The lie sent a shiver of indignation over Penny's frame. Toms glared at her angrily. Pascoe regarded them with an expression of mock bewilderment which would have done credit to Dalziel and somewhere some god of mischief chortled in delight, flicked a few pieces hither and thither, and sat back to enjoy the perfect moment he had created.

The front door opened. A short round figure half stepped, half fell in. One arm hung useless at his side, the other was raised in a vain effort to staunch the flow of blood from a broad gash across his brow.

'Why, here's Mr Blengdale himself come to resolve all problems,' said Pascoe cheerfully. 'My compliments to the make-up man. That looks really convincing!'

No one made a move towards the now recumbent figure which had slid to the floor like a medieval outlaw crossing a church threshold to sanctuary.

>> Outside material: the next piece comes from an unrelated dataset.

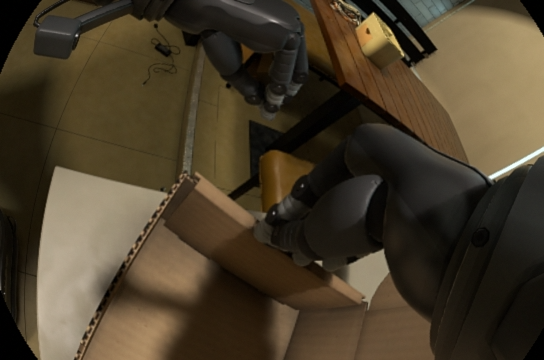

But the drama was far from over.

'Mr Toms!' called a sepulchrally deep voice from outside. 'There's someone out here would like to talk to you!'

Slowly, ignoring Blengdale, Toms moved through the doorway.

Pascoe followed.

The spring sun was low in the sky now and he had to shade his eyes against it before the blur of figures at the far side of the driveway sharpened to identifiability.

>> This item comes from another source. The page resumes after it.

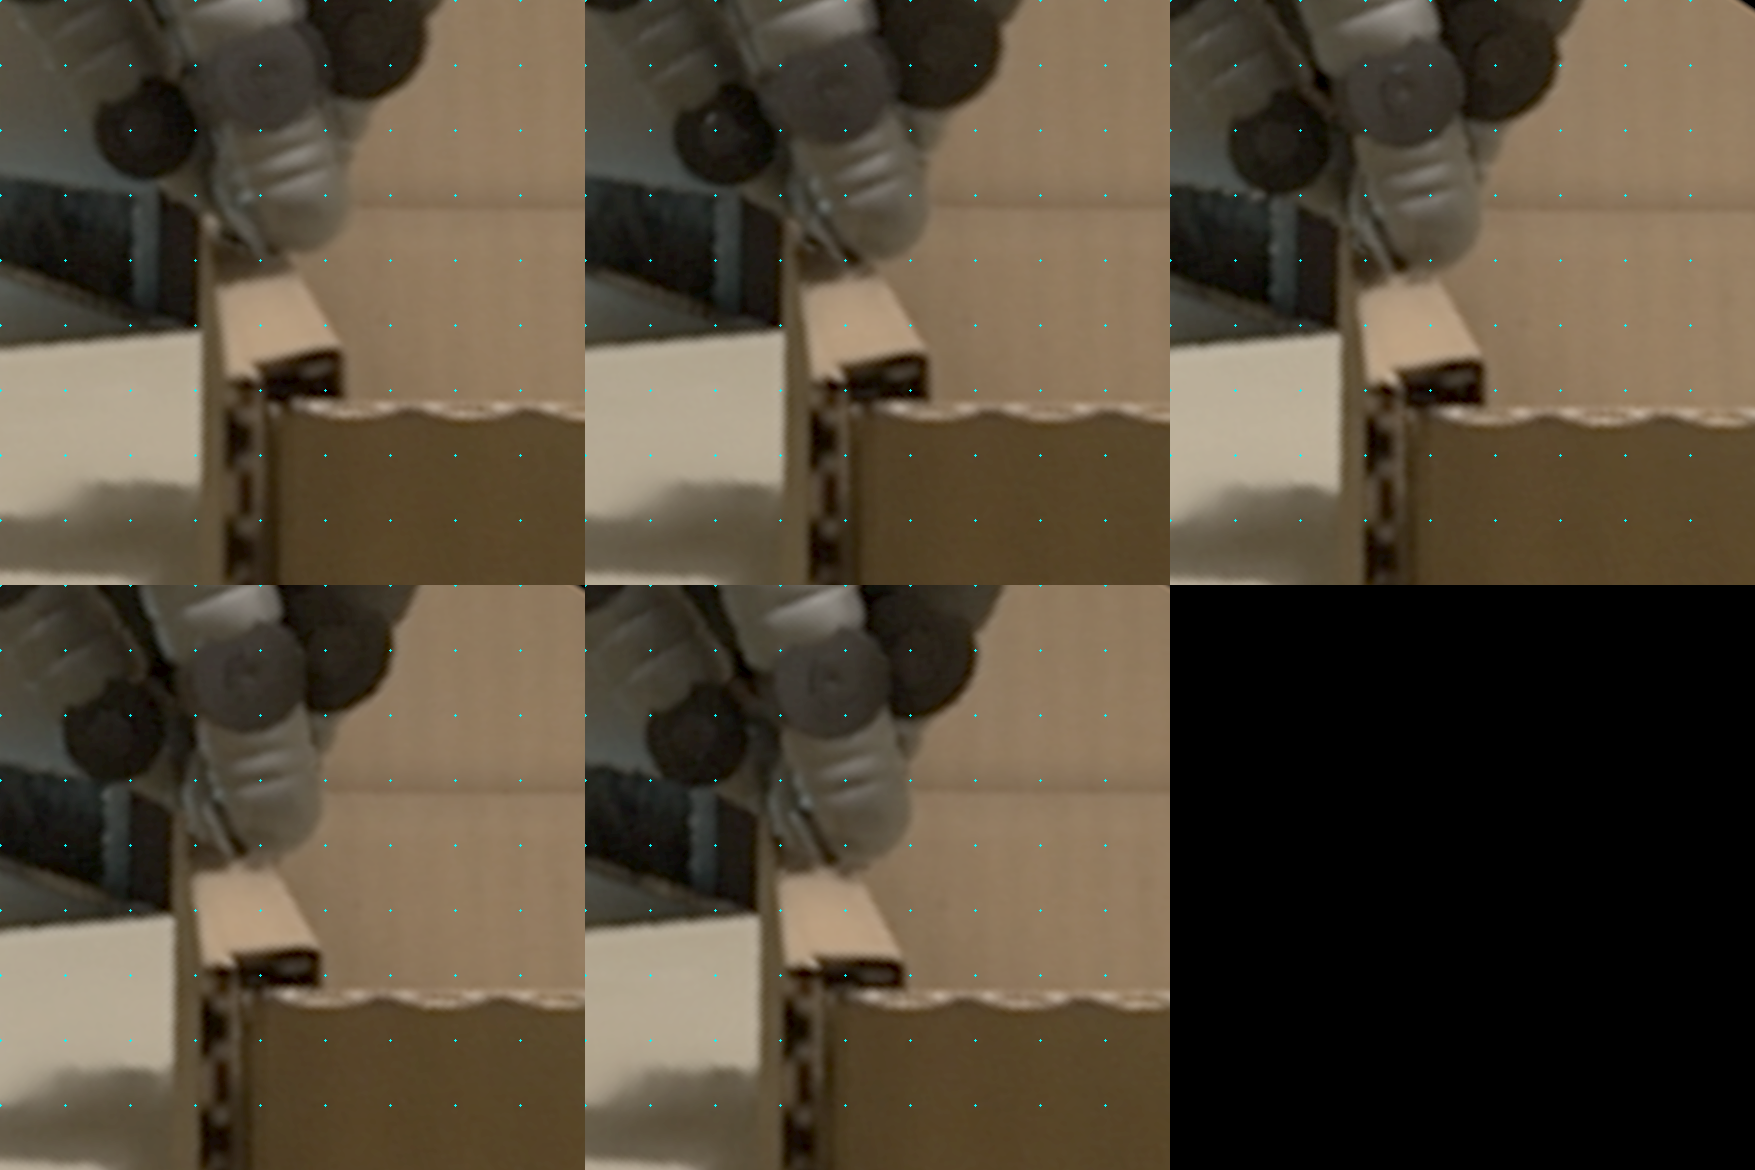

Dalziel was there, hands thrust deep into his coat pockets, bulky and menacing as an Easter Island statue. Wield was there too, his harsh and angled face set like a witch-doctor's mask. Between them, with the sergeant's broad left hand firmly grasping his right forearm, was Brian Burkill.

Suddenly Pascoe was sure his guess about Blengdale's financial involvement with Homeric was right. Somehow Burkill had found out too. It had been Blengdale that Burkill had been in pursuit of at the yard this morning. Poor Charlie Heppelwhite had merely got in the way. And presumably after Blengdale came Toms. And then Arany. Though perhaps the Hungarian was already lying battered and bleeding somewhere on Burkill's trail.

'Who are those men?' said Penny Latimer over Pascoe's shoulder.